Thursday, November 11, 2004

5X2 was a brilliant one.

5x2 shows five scenes from a modern marriage in reverse order: First, the divorce proceedings, then an unhappy dinner party, the birth of the couple's only son, the wedding and finally the first meeting. The effect of this is poignant, to see the slow disintegration of their relationship, evident from the intial calamity at the divorce scene, and ending in the morose shades of sunset romance. It moves the human spirit because of its clear reflection of the yearning backward glances we all give to our pasts.

But to say that this movie is simply about the cause and effect of a usual dysfunctional marriage is to undermine its beauty; what was left unsaid but conveyed through the series of scenes reflecting the undercurrent of tension and perpetual struggle to upkeep the marriage(or should i say love) was absolutely brilliant. It was so real, so subtle, and painful to watch.

The movie draws you in right from the beginning, where after their divorce was finalised, the couple (Marion and Gilles) repair to a hotel room for their final sex session that was obviously previously agreed upon. There, they struggle further; a horrible enactment of their dual, private hell.

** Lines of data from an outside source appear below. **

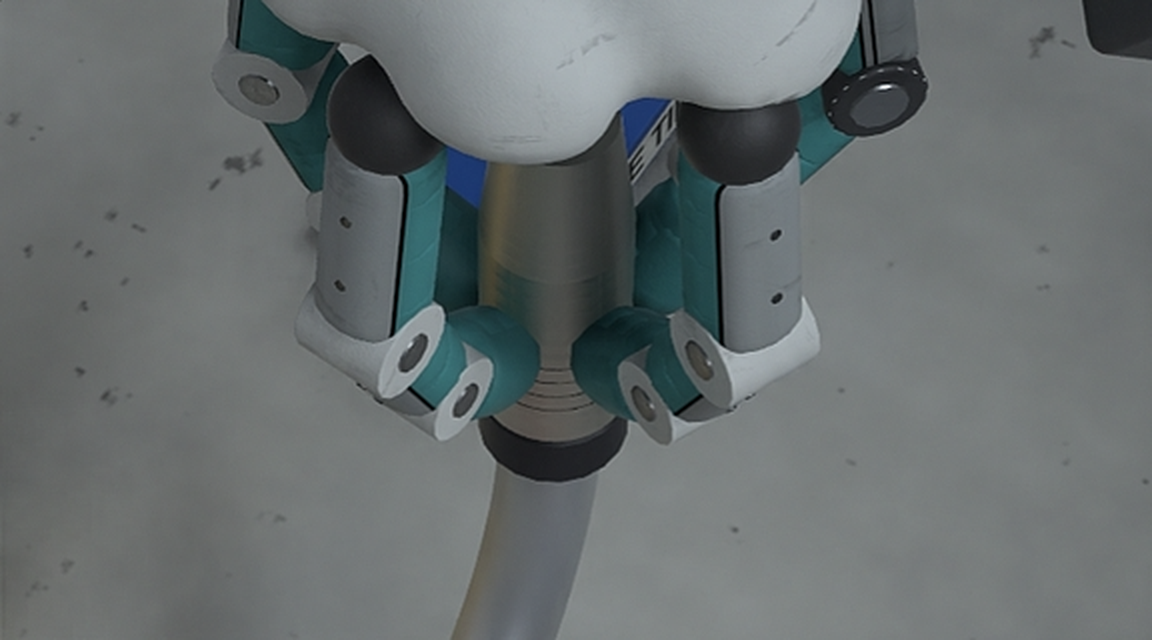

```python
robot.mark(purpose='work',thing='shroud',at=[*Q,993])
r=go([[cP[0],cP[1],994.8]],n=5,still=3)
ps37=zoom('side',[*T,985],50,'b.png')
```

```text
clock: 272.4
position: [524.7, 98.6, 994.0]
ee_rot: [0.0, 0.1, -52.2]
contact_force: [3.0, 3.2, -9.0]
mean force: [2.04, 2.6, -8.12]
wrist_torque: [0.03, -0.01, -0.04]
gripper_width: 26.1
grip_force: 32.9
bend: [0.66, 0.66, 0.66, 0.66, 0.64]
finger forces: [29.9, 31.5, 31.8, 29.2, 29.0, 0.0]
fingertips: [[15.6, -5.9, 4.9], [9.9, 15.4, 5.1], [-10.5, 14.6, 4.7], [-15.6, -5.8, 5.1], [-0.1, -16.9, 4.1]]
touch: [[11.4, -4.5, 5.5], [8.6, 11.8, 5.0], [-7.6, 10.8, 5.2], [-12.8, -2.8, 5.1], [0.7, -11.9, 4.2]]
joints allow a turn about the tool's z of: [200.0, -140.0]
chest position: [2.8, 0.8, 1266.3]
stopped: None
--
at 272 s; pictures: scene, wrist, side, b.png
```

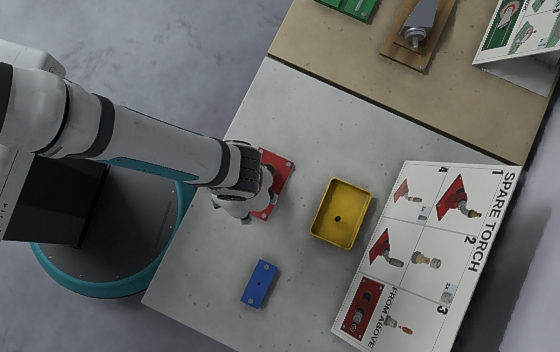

It amazing to see how no one single event ruins a relationship, but rather, the slow and tideous process that carries seeds of destruction from a start that looked so promising insidiously tears two people away from each other. Both characters, Marion and Gilles are too human, and this really, adds to the sublime quality of this movie. A deeply impressive one without a doubt, apart from the rather fantastical scene of her making love to a stranger by the lake on her wedding night.

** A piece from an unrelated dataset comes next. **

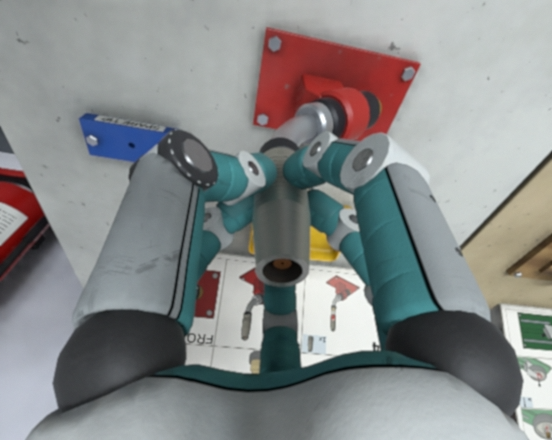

But that aside, this one definitely has to be added to my list of favourites.

Tuesday, November 09, 2004

I feel a rush of happiness; the vague discontentment is washed away by the pouring rain as the nightingale sings "i feel so gay in a melancholy way, that it might as well be spring...i keep wishing i were somewhere else.. walking down a strange blue street.." Rainy days and jazz always make me smile.

All i want now is a cup of hot chocolate to warm me as i plod along with work. :) Cheers darlings.

Sunday, November 07, 2004

A heart wrenching one this is, Head in the Clouds.

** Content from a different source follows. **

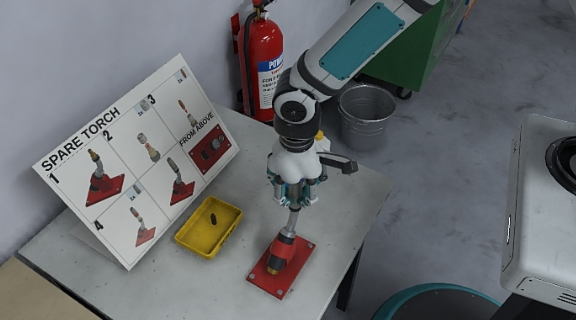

I always live in the present. I don't know the future and no longer have the past. The former oppresses me at the possibility of everything, the latter as the reality of nothing. The words of Pessoa resonated in my soul as i watched another one of those that inspired in me the perfected gradeur of Love.

She was so fortunate, to be loved so immensely by a woman and a man. She reminded me once more of what it means to love passionately, to disregard worldly opinions, and to be completely consumed by Loves. Yet, underneath the bravado and her apparent zest to live only in and for the present moment, she was so afraid. of losing the two people who meant the most to her.

But if there were any thoughts at all that i carried home in my drenched and heavy heart after the show, it is this- that all great loves end in glorious tragedy; death is a mark of what it means for the portrait of passionate love to burn eternally.